DONGGALA,netiz.id — Banjir yang melanda Desa Malei dan Desa Palau, Kecamatan Balaesang Tanjung, mengakibatkan kerusakan dan kerugian yang signifikan. Tim reaksi cepat Badan Penanggulangan Bencana Daerah (BPBD) Provinsi Sulawesi Tengah (Sulteng) telah melakukan kaji cepat guna mengevaluasi dampak banjir tersebut.
Berdasarkan hasil kajian cepat, tercatat 28 unit rumah terdampak banjir, dengan lima unit rumah terkena dampak lumpur dan satu unit rumah mengalami kerusakan berat.
Selain itu, fasilitas umum juga terdampak, termasuk jembatan penghubung Desa Walandano – Malei, gereja, dan gedung SMPN SATAP 6 Balaesang Tanjung.
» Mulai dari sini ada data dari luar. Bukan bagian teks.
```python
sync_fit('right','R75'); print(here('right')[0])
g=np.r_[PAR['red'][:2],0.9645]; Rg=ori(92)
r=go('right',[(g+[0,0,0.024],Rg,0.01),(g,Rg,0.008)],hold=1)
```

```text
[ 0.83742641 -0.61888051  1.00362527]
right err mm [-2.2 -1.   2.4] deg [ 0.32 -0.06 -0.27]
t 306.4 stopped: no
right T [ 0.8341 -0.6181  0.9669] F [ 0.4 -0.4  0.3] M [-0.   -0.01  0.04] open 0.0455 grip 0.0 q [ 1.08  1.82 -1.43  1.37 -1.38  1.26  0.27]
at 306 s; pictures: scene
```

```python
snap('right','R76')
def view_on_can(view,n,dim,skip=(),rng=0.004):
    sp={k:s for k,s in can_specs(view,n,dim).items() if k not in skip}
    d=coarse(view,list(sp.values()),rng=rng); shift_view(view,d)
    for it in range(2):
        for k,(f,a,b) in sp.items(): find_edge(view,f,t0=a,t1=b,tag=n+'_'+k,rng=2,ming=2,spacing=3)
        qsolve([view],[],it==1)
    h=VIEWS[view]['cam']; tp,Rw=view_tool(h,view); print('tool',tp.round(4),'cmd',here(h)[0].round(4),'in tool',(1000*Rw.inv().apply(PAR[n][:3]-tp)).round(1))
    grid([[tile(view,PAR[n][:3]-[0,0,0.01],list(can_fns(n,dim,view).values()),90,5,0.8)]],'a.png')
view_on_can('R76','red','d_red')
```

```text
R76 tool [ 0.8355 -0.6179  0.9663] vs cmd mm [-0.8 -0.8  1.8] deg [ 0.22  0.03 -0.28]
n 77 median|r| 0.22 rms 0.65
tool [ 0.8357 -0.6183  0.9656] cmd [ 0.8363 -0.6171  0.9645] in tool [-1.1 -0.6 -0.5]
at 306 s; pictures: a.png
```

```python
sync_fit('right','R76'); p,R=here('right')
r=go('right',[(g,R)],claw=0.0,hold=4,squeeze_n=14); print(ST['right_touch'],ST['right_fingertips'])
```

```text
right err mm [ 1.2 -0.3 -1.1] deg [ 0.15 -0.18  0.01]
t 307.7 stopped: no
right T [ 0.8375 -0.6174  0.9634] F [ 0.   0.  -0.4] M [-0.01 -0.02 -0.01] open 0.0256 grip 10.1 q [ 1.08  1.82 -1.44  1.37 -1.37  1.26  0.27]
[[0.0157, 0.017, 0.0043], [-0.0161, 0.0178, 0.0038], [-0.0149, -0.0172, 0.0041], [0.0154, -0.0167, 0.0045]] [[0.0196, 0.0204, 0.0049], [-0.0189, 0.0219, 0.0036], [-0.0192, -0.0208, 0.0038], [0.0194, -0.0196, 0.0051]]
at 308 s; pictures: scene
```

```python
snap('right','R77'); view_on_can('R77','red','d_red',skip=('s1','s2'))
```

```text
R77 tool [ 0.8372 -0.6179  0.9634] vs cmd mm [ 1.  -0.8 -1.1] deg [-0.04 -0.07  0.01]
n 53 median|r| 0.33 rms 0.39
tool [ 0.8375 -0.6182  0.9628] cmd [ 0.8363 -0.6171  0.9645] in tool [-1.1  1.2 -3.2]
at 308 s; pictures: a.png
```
Kepala Pelaksana BPBD Sulteng, Akris Fattah, segera merespon laporan banjir pada Selasa (4/7) kemarin. Ia memerintahkan tim reaksi cepat BPBD Sulteng untuk turun langsung ke lapangan dan melakukan kajian cepat sebagai bagian dari komitmen penanggulangan bencana di wilayah Provinsi Sulteng.
Akris mengungkapkan bahwa BPBD Sulteng akan mempertimbangkan langkah-langkah penanganan lanjutan setelah melihat perkembangan di lapangan.
“Keputusan tersebut akan didasarkan pada tingkat dampak kerusakan terhadap kehidupan dan penghidupan masyarakat pasca bencana. Jika ditemukan bahwa penanganan segera tidak dapat ditunda dan berpotensi mengancam keselamatan serta perekonomian masyarakat, tindakan penanggulangan akan segera dilakukan,” Ucap mantan Kepala BPBD Donggala itu.
BPBD Sulteng terus memonitor situasi dan akan bekerja sama dengan pihak terkait untuk menyediakan bantuan dan dukungan bagi korban banjir serta melakukan tindakan tanggap darurat guna memulihkan kondisi di wilayah terdampak. Demikian Kepala Pelaksana BPBD Sulteng.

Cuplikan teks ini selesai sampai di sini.